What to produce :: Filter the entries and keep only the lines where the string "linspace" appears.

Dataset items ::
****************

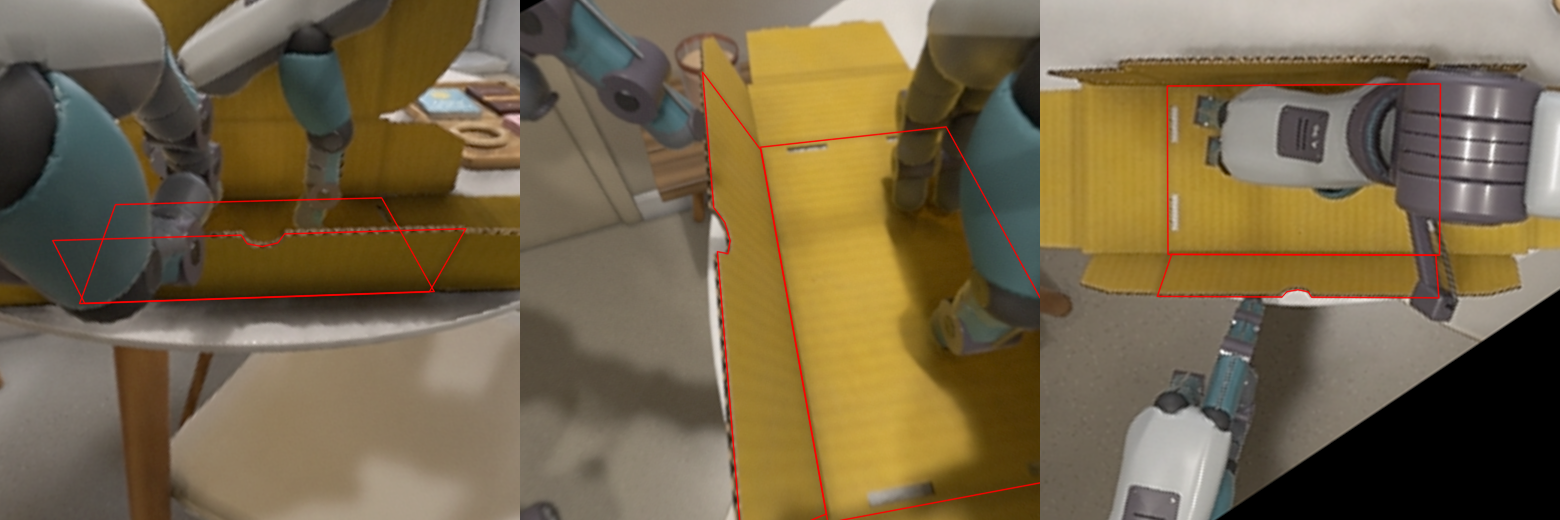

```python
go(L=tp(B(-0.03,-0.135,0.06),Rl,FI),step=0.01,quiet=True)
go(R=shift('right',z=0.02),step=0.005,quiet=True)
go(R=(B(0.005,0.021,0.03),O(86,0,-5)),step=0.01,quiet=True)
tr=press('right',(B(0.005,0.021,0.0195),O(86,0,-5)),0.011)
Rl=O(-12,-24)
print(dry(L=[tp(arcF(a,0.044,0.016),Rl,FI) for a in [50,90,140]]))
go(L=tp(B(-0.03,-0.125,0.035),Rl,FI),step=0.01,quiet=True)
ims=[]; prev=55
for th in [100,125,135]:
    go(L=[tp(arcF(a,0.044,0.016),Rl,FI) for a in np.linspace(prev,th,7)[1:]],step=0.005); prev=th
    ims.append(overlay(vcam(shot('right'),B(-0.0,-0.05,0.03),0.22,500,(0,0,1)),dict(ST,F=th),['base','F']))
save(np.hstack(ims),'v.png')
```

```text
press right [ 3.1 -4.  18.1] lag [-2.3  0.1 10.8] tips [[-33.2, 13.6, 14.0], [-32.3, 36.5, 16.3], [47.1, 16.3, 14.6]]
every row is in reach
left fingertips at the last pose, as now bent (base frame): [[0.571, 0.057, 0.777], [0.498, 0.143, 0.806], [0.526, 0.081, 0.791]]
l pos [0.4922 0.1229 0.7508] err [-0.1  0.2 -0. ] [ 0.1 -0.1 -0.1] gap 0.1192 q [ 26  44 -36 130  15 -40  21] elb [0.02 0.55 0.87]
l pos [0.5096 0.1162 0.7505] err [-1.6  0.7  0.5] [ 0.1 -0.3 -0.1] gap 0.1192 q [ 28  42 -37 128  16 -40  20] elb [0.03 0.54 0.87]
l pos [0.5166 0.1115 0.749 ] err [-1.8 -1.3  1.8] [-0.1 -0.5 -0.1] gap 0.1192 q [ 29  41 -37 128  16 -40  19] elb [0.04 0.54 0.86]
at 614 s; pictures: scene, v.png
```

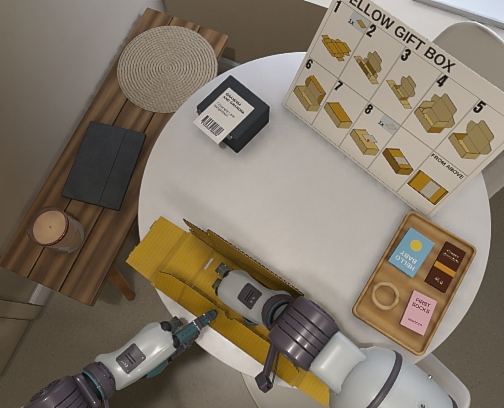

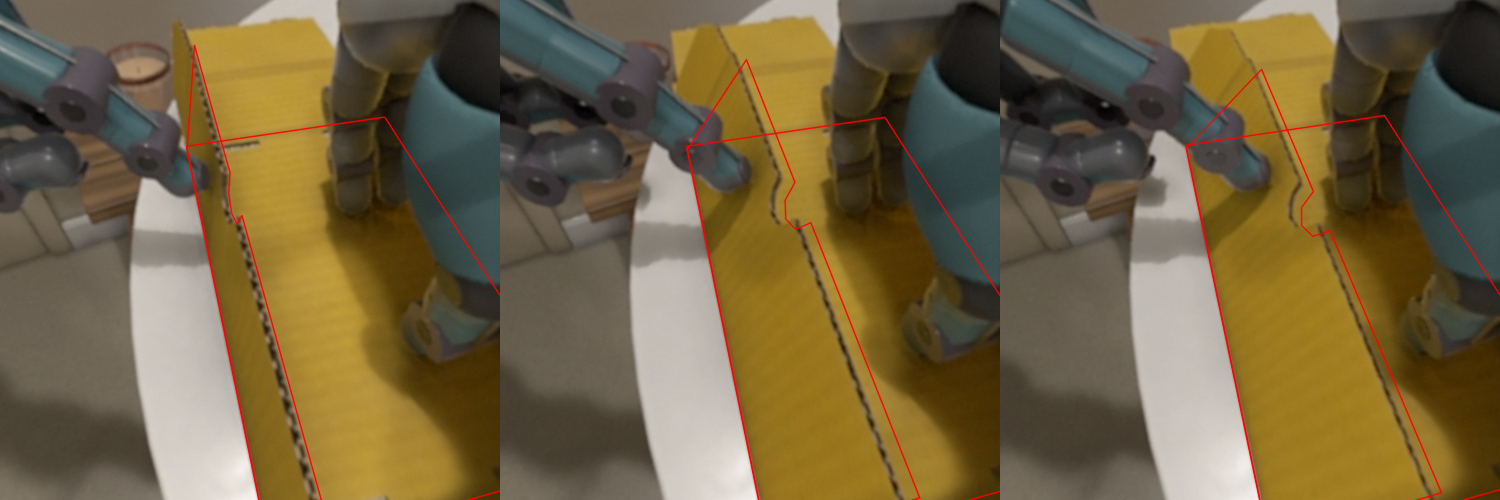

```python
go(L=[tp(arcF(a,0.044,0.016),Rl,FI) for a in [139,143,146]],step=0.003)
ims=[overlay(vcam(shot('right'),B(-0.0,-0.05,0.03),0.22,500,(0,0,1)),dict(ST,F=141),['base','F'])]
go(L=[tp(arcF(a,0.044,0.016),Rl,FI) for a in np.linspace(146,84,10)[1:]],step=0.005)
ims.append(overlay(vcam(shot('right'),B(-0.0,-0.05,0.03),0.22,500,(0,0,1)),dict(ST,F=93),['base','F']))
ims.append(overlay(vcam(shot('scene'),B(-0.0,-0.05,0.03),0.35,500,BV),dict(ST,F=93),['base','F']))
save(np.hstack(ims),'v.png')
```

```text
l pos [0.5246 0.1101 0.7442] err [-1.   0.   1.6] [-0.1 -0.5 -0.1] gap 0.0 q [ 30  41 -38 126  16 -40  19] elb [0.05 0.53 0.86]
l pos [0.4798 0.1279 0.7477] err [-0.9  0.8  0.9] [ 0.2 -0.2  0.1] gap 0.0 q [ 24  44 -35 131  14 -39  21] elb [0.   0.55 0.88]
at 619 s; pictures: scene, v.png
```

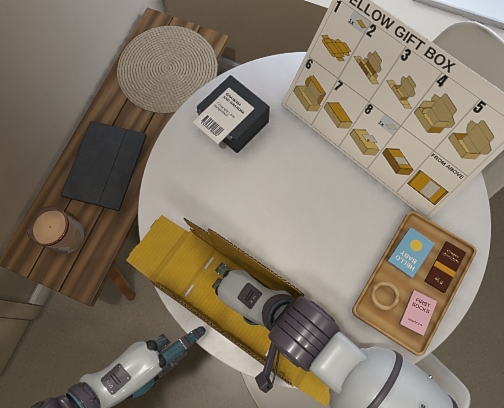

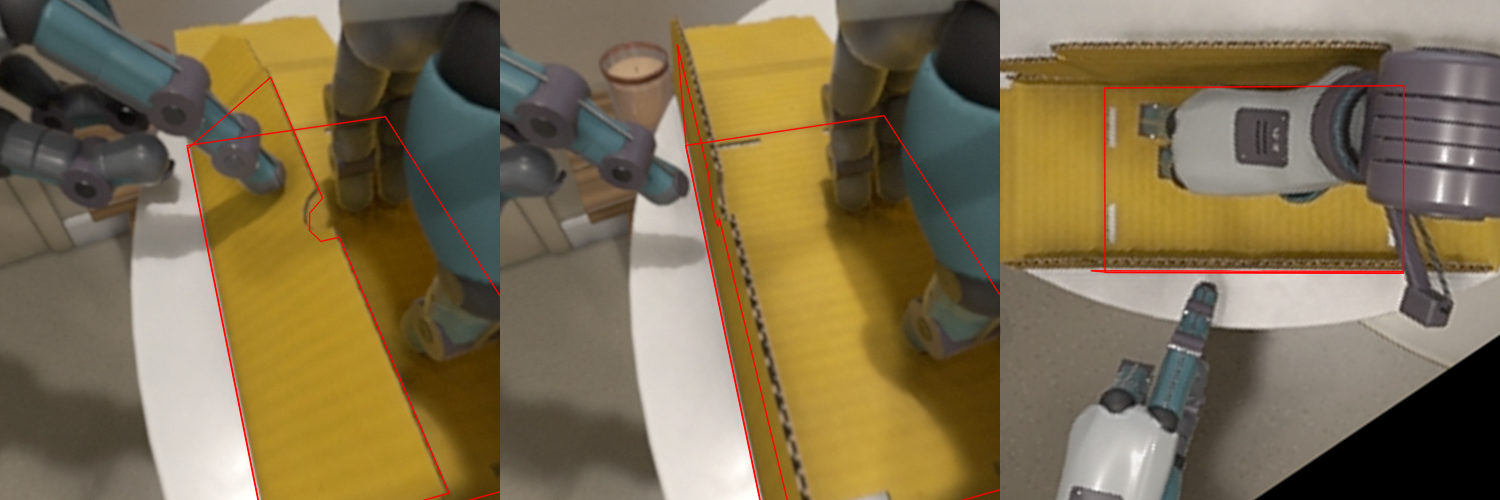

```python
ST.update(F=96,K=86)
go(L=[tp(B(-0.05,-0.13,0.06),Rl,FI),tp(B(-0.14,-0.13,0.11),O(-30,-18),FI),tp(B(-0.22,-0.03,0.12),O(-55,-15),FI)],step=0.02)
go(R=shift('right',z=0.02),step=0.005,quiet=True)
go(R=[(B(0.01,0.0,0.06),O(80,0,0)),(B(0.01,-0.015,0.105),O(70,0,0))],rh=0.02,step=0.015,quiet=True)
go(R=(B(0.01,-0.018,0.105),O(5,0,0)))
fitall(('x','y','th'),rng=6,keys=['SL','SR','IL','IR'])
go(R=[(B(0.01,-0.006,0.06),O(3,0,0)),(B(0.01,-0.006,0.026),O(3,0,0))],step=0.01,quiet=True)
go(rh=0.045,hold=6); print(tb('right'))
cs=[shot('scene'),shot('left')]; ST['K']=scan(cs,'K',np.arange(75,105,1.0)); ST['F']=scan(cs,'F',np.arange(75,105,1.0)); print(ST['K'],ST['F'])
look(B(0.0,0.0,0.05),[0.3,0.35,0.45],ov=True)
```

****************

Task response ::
    go(L=[tp(arcF(a,0.044,0.016),Rl,FI) for a in np.linspace(prev,th,7)[1:]],step=0.005); prev=th
go(L=[tp(arcF(a,0.044,0.016),Rl,FI) for a in np.linspace(146,84,10)[1:]],step=0.005)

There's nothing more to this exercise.